Look At My Wad

May 19, 2016

“Entrepreneurs may be brutally honest, but fostering relationships with partners and building enduring communities requires empathy, self-sacrifice and a willingness to help others without expecting anything in return.”

Ben Parr

A connection on my LinkedIn ‘liked’ a post from a man who was announcing the birth of his first child.  I don’t know the new father but it made me smile, he was so proud of his achievement that he’d announced it to everyone he could.  The post was a week ago, I wonder if his mood is still one of elation after a few nights of broken sleep, green nappies and no clean shirts? But what saddened me was the fact that he’d felt the need to start his announcement with an apology so as not to offend those who complain about LinkedIn being used as Facebook.  Do we really work in an environment where we are supposed to have no lives, no personality, no opinions?  Are our hearts so stony that we can’t smile at someone else’s joy?  (If you have answered yes to this stop reading my blog, remove yourself from my LinkedIn and let’s never talk of this again).

So, where is the line on LinkedIn between business and social? And is any social interaction acceptable?

I accept that I don’t want to know that someone has just bought a new car (“look at my wad”**), that someone has just come back from a great holiday (it was raining last weekend when I was away so stop gloating) and I certainly don’t need to know that someone has been chatted up via LinkedIn (not that she was really complaining, just showboating).  I personally don’t find a load of motivational quotes that interesting either (I have yet to read one that’s made me think “wow, I need to work with you immediately, you are so original and I feel so much more motivated to tackle this pile of invoices now I’ve read the same quote I’ve seen 20 times on LinkedIn!).  If the quotation is supporting something else I’m being told then great, crack on, but just a load of regurgitated words?  But I accept that some people do find these things interesting and therefore they do have a place on LinkedIn.

It’s also beyond me why job adverts start with “I’m looking for”, “We are currently recruiting for” –  who cares?  These adverts just disappear into the mass of words and don’t get looked at.  Why don’t people start their adverts with something that will talk to the audience they are trying to start a conversation with? I saw an advert the other day which started with “I’m looking for a Yorkshire based IT recruiter who is sick of being micro-managed, pointless KPIs and who would like to develop and manage their own team”. What a brilliant start to a post, it’s talking directly to the recruiter who has spent all day telling their manager what they are doing whilst thinking that they are reporting to someone who couldn’t do the recruiters job half as well if they tried! I’m not suggesting that all adverts should start in a negative way but I bet these first few lines resonated with a lot of recruiters who clicked on the link and read the rest of the advert.

But I accept that as someone who would talk to the cat if it talked back, I am going to be interested in the people I work with; I’m interested if they have run a marathon, if they have raised money for charity, if they have had a baby or got married because a) I like to see people I know achieving things b) it gives me something to talk about when I next see them and it helps to build relationships.  And is that not the purpose of LinkedIn, to build relationships?

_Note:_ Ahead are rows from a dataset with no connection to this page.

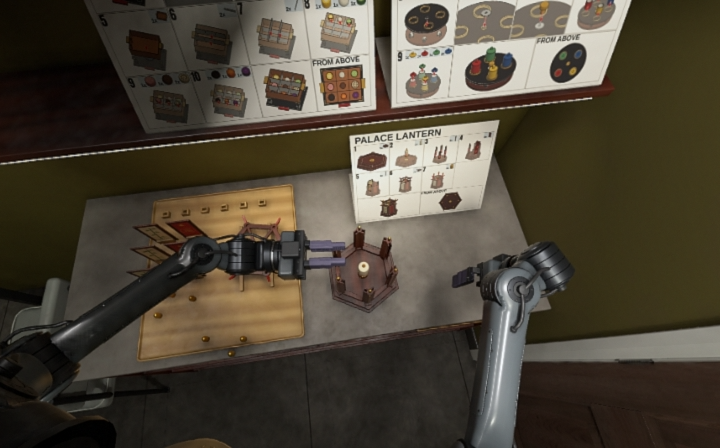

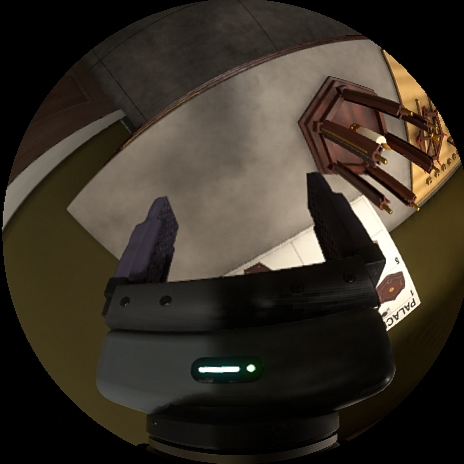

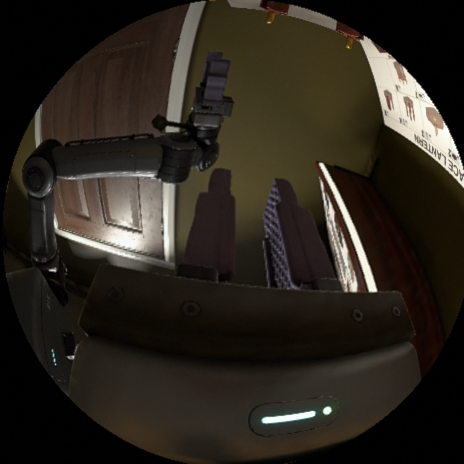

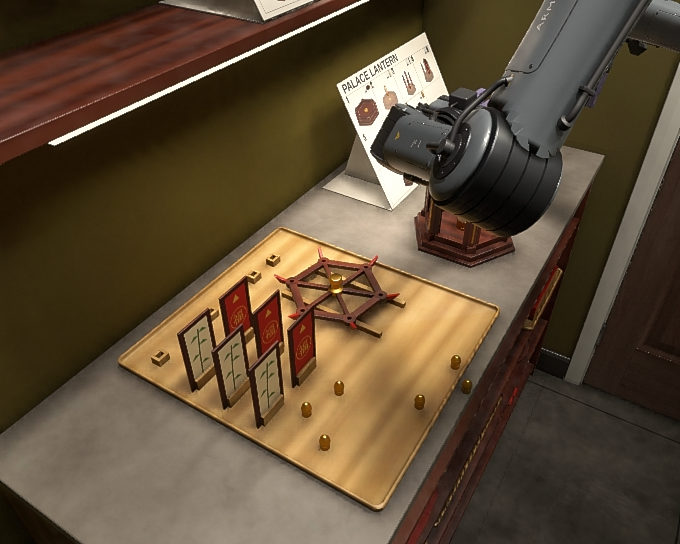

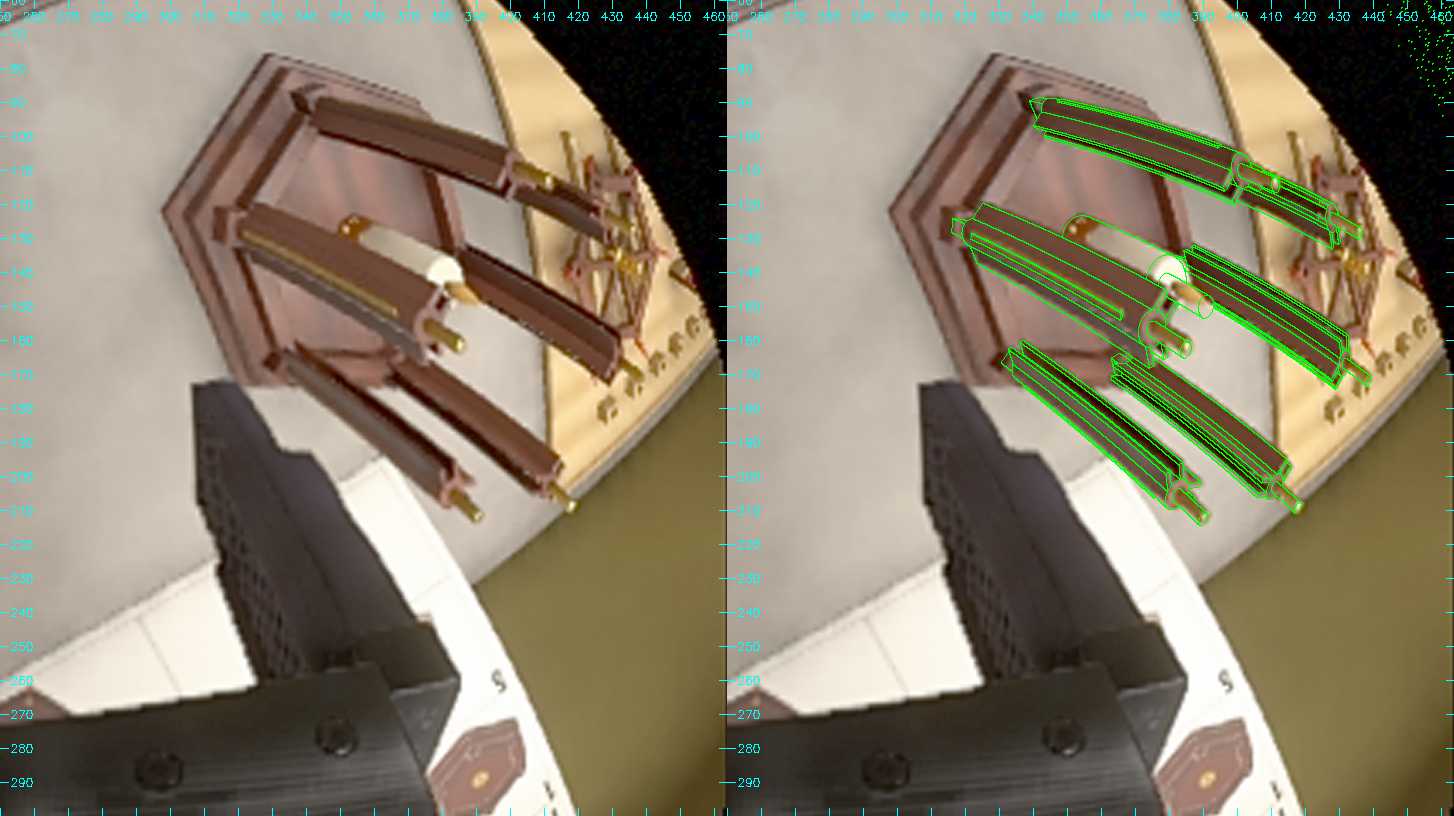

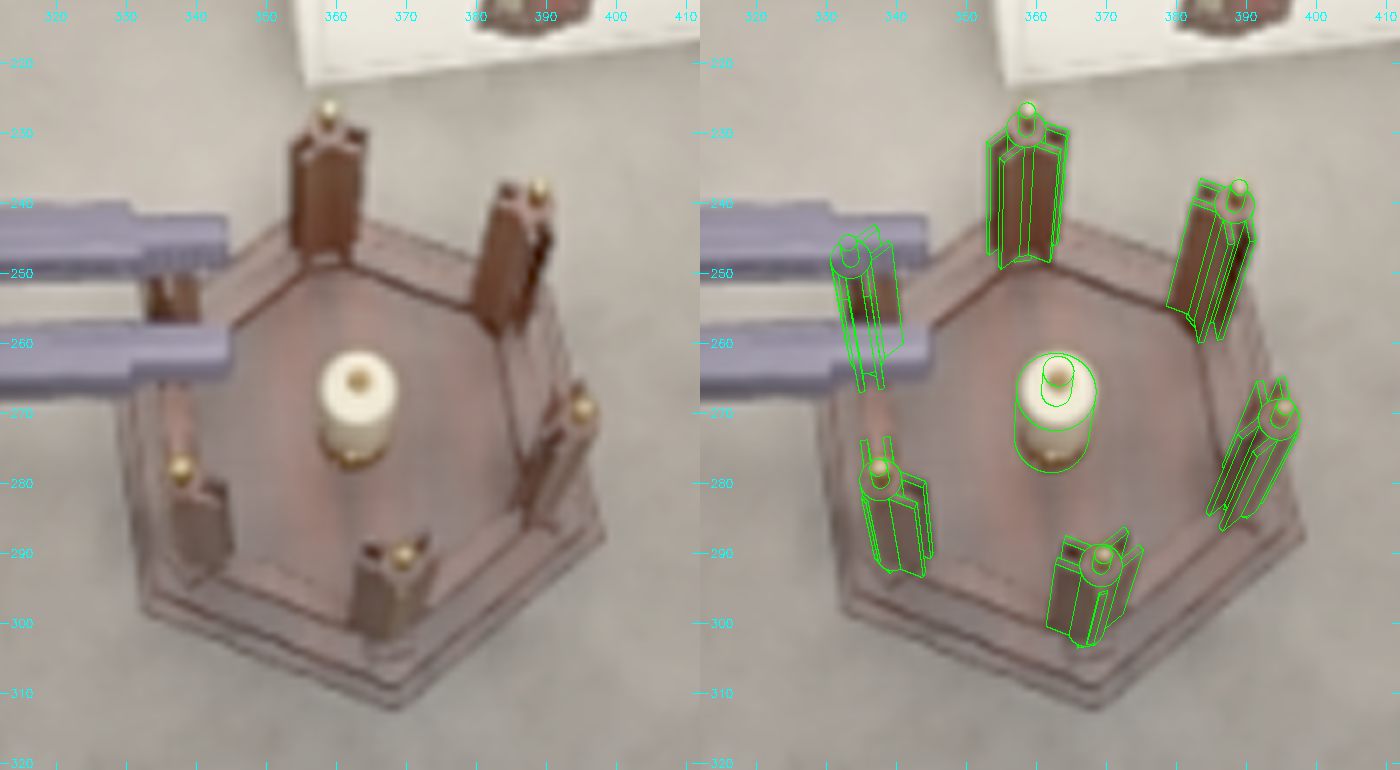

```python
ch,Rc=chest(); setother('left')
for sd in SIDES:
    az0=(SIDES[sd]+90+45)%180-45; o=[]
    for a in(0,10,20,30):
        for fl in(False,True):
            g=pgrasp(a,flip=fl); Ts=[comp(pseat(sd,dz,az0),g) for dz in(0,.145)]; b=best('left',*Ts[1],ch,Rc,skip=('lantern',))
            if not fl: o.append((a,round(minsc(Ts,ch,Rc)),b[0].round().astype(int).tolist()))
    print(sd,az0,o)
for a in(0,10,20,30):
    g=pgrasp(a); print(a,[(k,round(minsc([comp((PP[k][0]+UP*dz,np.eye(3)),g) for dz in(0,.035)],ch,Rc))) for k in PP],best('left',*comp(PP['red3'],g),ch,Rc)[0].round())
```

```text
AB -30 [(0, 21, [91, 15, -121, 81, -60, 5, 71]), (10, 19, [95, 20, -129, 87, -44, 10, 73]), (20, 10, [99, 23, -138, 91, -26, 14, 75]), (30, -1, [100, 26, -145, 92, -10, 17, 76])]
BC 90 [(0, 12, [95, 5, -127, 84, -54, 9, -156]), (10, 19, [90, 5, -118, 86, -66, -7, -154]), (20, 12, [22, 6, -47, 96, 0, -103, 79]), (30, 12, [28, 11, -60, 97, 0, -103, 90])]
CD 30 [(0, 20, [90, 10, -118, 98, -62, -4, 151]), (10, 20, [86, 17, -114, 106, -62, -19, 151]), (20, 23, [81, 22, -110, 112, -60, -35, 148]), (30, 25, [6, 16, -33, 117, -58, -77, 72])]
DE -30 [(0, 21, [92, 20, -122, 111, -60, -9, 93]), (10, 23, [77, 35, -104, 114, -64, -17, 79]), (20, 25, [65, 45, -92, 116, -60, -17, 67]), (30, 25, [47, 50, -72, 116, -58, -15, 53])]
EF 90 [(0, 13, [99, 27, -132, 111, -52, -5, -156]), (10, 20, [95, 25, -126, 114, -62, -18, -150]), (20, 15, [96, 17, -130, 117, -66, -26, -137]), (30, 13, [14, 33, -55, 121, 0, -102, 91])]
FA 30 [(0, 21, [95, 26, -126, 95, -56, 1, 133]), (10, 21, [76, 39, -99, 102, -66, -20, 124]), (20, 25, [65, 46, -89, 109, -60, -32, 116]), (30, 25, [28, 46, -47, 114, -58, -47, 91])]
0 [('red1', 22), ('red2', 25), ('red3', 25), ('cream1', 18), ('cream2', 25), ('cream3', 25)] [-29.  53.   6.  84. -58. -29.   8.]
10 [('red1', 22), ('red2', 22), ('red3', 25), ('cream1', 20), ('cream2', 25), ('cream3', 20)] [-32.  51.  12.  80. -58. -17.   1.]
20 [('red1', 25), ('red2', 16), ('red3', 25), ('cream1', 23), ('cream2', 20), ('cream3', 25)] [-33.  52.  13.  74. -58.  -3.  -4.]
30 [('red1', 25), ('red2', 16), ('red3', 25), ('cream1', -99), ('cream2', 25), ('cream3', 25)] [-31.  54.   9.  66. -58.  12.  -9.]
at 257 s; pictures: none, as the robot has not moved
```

If you only want to know business related information use Google, LinkedIn is social media and by definition, that means social interaction.  Part of social interaction is empathy, the ability to recognise that other people may find things interesting that you don’t.  You wouldn’t stand in someone’s face and say “you are boring me, the information you are spouting is dull and irrelevant, please shut up” (well maybe you would but really you shouldn’t) and writing it on LinkedIn doesn’t make it less offensive.  Equally, if a group of people are talking about a work issue you don’t chip in with “I went shopping yesterday and bought some rather good fishcakes” (unless you are me and just discovered the very good fishcakes in Aldi) because frankly, you look a bit of an idiot.

LinkedIn posts should be interesting to most of your audience and your audience should be respectful enough to skip past the things that don’t interest them without stopping to be rude.  And if you only want your LinkedIn to be 100% relevant to you be more selective with your connections – if you are going to try and connect with every man and his goat, accept that your LinkedIn is going to be very diverse.

And to the nice man who announced the birth of his baby, there was no need to apologise, save those apologises for when your child is having a temper tantrum in the supermarket.  Congratulations!

 

** For those readers who weren’t around in the 80s you missed a lot of good TV, sorry.